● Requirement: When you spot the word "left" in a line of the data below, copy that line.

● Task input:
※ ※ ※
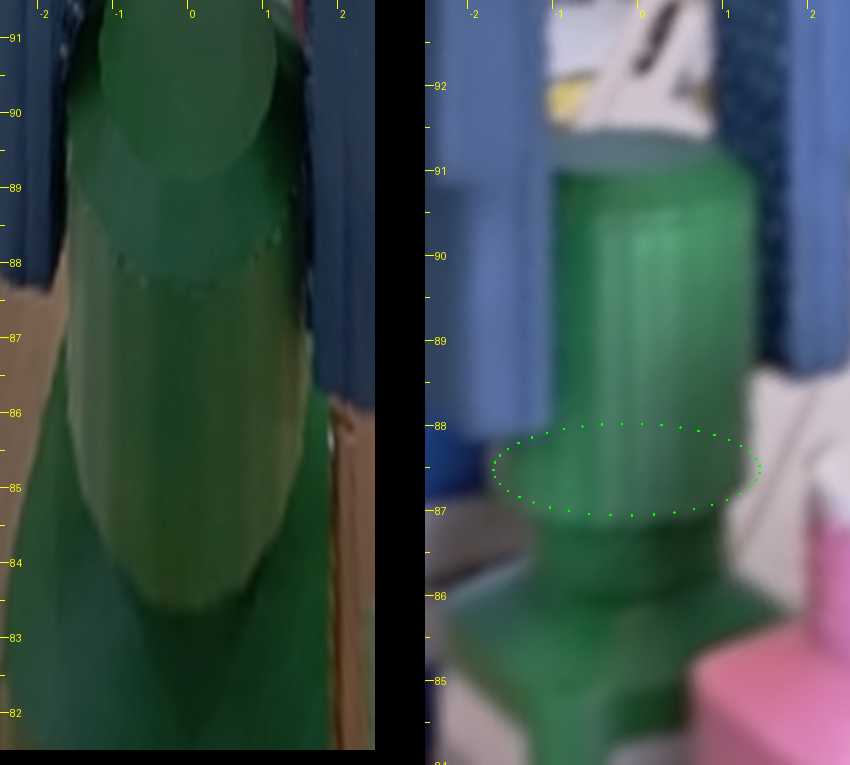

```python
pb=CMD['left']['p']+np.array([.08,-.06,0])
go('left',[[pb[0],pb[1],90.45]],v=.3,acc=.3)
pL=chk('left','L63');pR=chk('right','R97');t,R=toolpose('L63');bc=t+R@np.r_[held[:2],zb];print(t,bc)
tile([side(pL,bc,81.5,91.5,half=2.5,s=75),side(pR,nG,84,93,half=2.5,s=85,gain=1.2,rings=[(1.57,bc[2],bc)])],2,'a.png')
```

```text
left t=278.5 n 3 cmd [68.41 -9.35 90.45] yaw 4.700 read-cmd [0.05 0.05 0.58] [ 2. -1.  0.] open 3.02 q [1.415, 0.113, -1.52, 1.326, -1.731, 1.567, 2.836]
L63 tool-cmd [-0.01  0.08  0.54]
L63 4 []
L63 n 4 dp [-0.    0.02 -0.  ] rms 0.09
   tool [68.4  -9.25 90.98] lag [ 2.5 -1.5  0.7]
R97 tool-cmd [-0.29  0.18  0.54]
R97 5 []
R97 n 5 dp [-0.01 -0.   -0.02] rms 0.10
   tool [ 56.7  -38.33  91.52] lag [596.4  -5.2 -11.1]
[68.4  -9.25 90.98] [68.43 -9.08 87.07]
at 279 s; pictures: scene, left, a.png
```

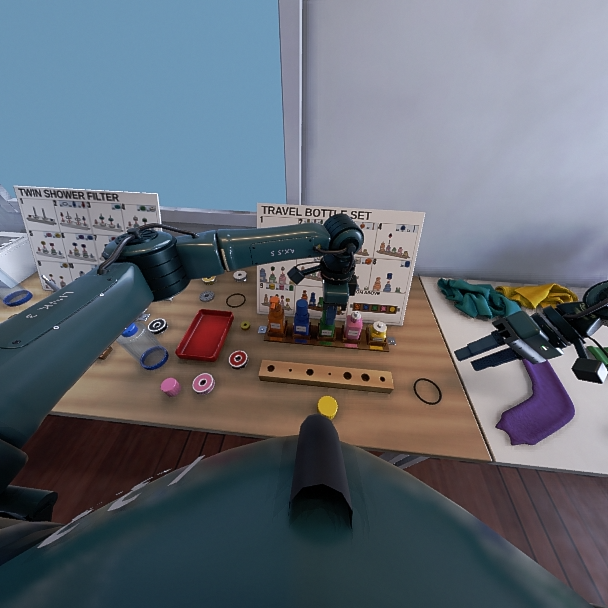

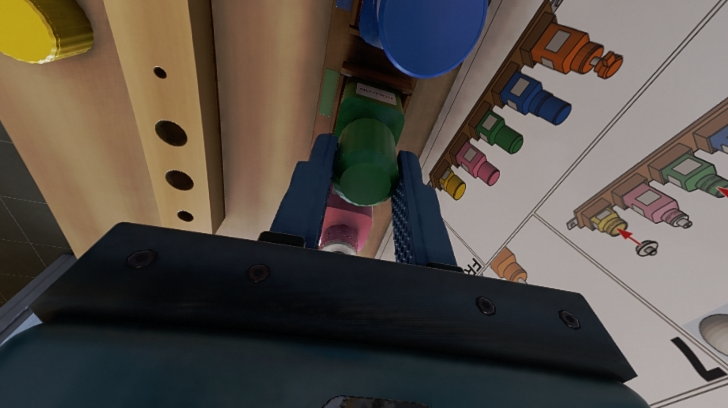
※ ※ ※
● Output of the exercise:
pb=CMD['left']['p']+np.array([.08,-.06,0])
go('left',[[pb[0],pb[1],90.45]],v=.3,acc=.3)
pL=chk('left','L63');pR=chk('right','R97');t,R=toolpose('L63');bc=t+R@np.r_[held[:2],zb];print(t,bc)
left t=278.5 n 3 cmd [68.41 -9.35 90.45] yaw 4.700 read-cmd [0.05 0.05 0.58] [ 2. -1.  0.] open 3.02 q [1.415, 0.113, -1.52, 1.326, -1.731, 1.567, 2.836]
at 279 s; pictures: scene, left, a.png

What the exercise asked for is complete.